External things have no reality of themselves, outside of a mind that perceives them. It is the perceiving mind that gives them a reality. Because of the Witness within—one’s soul-level perception, a tiny extension of the Universal Mind—one can directly observe external things in their unreality as well as internal things as the true nature of the exoteric.

Each individual has a lower mind that can be observed by a Higher Mind. These are not two minds but two sides of one multiplex consciousness, separated by subliminal strata. The lower mind is called manas, and the higher mind is called buddhi, or pre-Christ Consciousness. Reprogramming manas and then transcending manas to buddhi are crucial steps to enlightenment.

For one who has realized the inner Christ Light as the Higher Mind, the Self, complex disciplines are unnecessary. For one who has not realized the inner Christ Light as the Higher Mind, the Self, complex disciplines are imperative in order to transform bad habits.

Our latent subliminal impressions will continue to affect our conscious decisions until we do this inner housecleaning.

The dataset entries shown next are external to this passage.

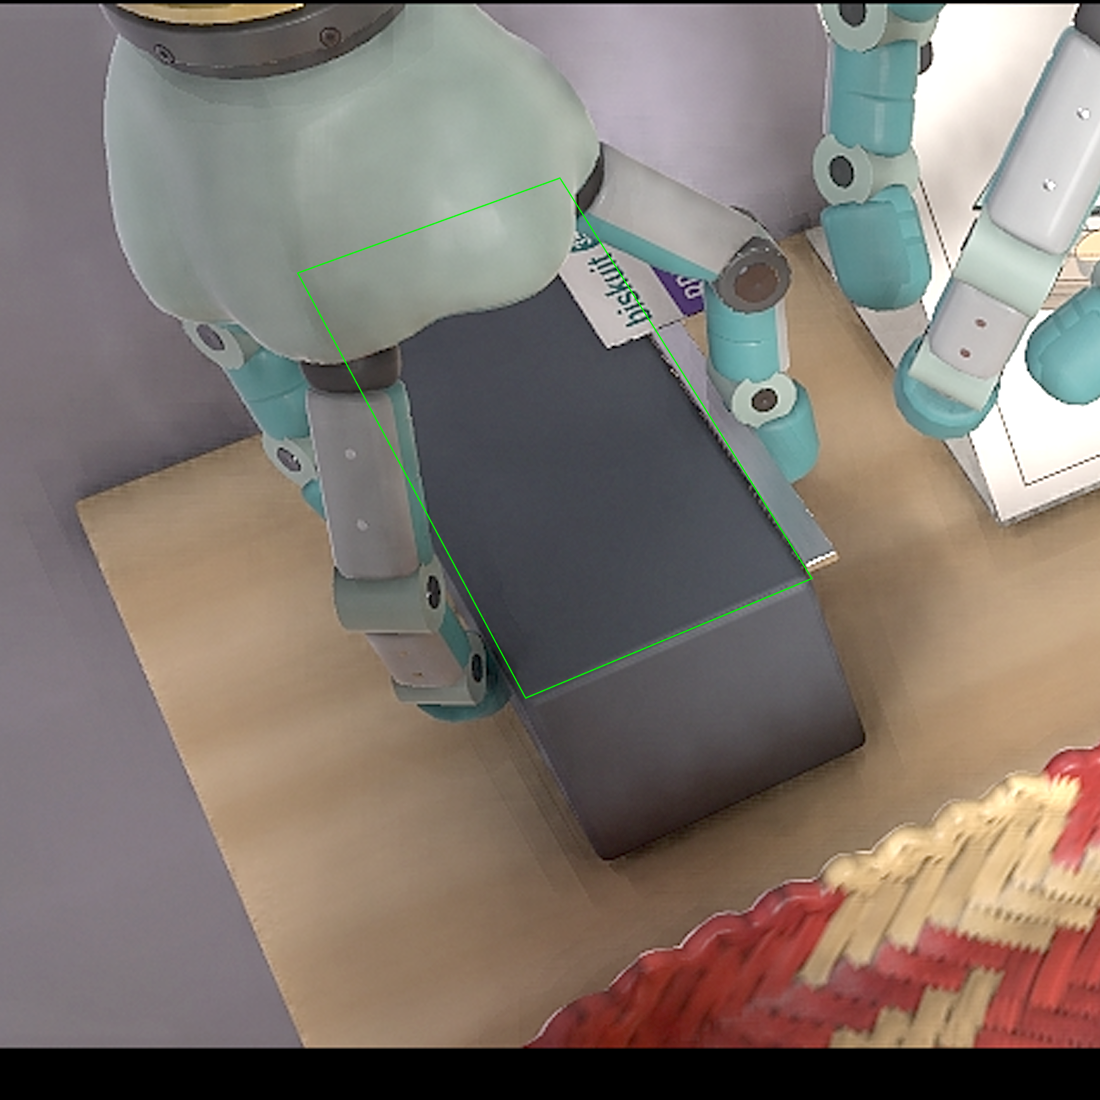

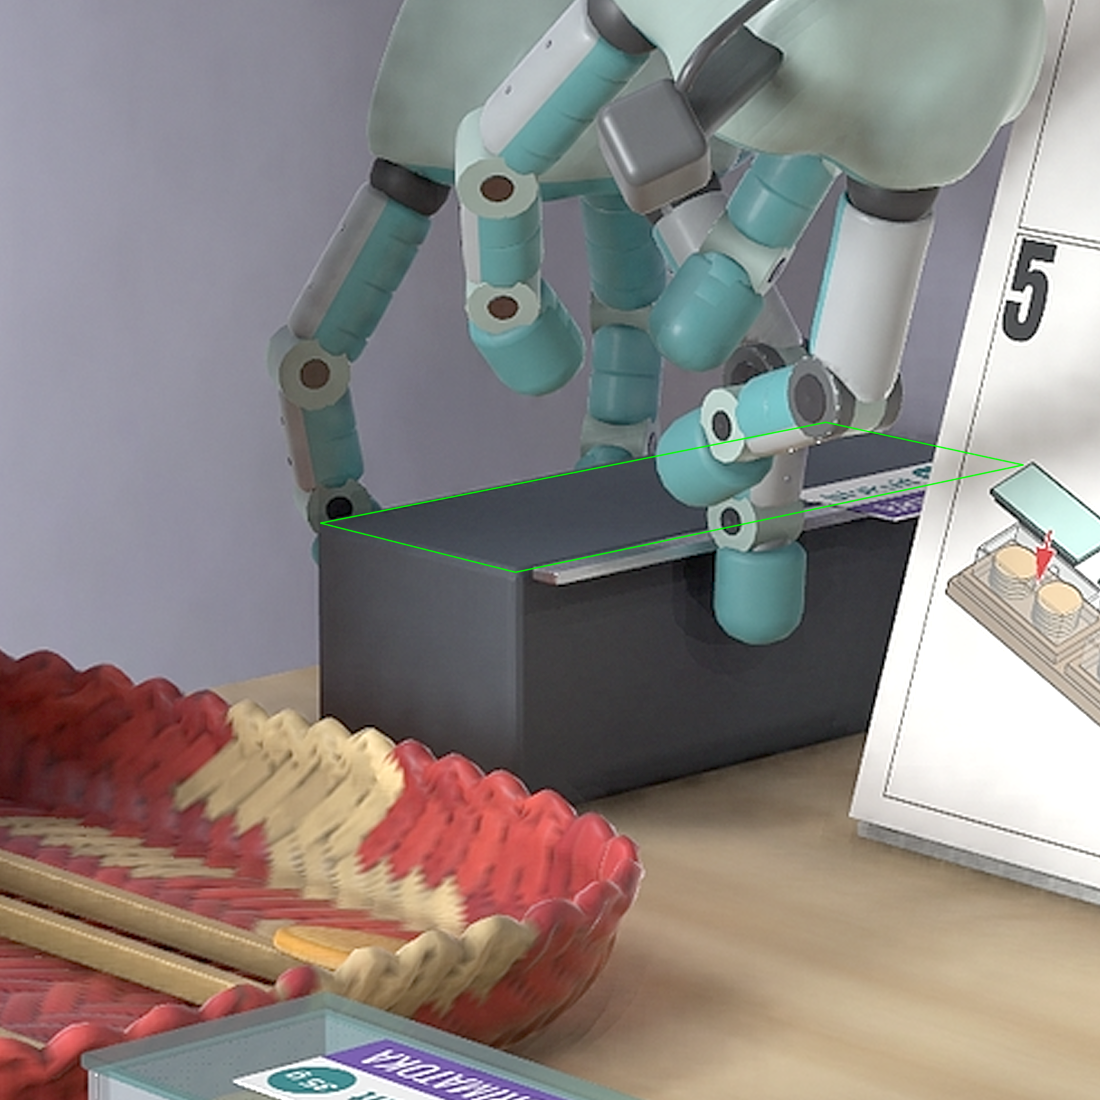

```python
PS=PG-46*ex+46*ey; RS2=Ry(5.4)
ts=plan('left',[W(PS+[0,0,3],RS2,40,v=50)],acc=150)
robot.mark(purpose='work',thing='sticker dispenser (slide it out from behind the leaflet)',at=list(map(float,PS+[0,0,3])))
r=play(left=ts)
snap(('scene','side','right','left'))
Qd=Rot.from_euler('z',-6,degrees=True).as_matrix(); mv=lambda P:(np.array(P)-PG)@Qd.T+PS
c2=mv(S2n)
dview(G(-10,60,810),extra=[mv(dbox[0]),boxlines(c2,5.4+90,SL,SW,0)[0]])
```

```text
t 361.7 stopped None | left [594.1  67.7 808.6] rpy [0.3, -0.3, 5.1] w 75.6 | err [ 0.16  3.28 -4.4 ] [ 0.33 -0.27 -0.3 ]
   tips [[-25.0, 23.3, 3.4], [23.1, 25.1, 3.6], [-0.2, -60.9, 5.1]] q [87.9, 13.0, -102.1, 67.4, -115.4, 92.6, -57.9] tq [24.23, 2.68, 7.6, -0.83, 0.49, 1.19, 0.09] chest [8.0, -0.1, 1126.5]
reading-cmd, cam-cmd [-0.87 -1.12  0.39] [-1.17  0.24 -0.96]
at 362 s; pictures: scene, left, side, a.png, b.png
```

After the full integration of the yamas and niyamas (moral/ethical principles of spiritual yoga), it is the refusal to engross oneself in the pursuit of psychic powers that leads to a higher opportunity—God realization. If samyama (integration of mind and spirit) is perfected and virtue cherished and maintained, mental agitations eventually cease, along with karma-producing actions. Then one’s individuality is no longer under the control of the interplay between creation, sustenance, and destruction. In this way the individuality is “crucified,” and all the elements holding together the idea of the physical body can disintegrate. This same disintegration will affect the mental body—then, eventually, the astral body. This is the advanced stage of enlightenment: At-one-ment, or God realization. Depending on how one chooses to perceive this process, it is a systematic disintegration of all mental and energetic habits that have created separation from the Source, or a systematic redirection of consciousness back to its holy Origin. This is authentic yoga.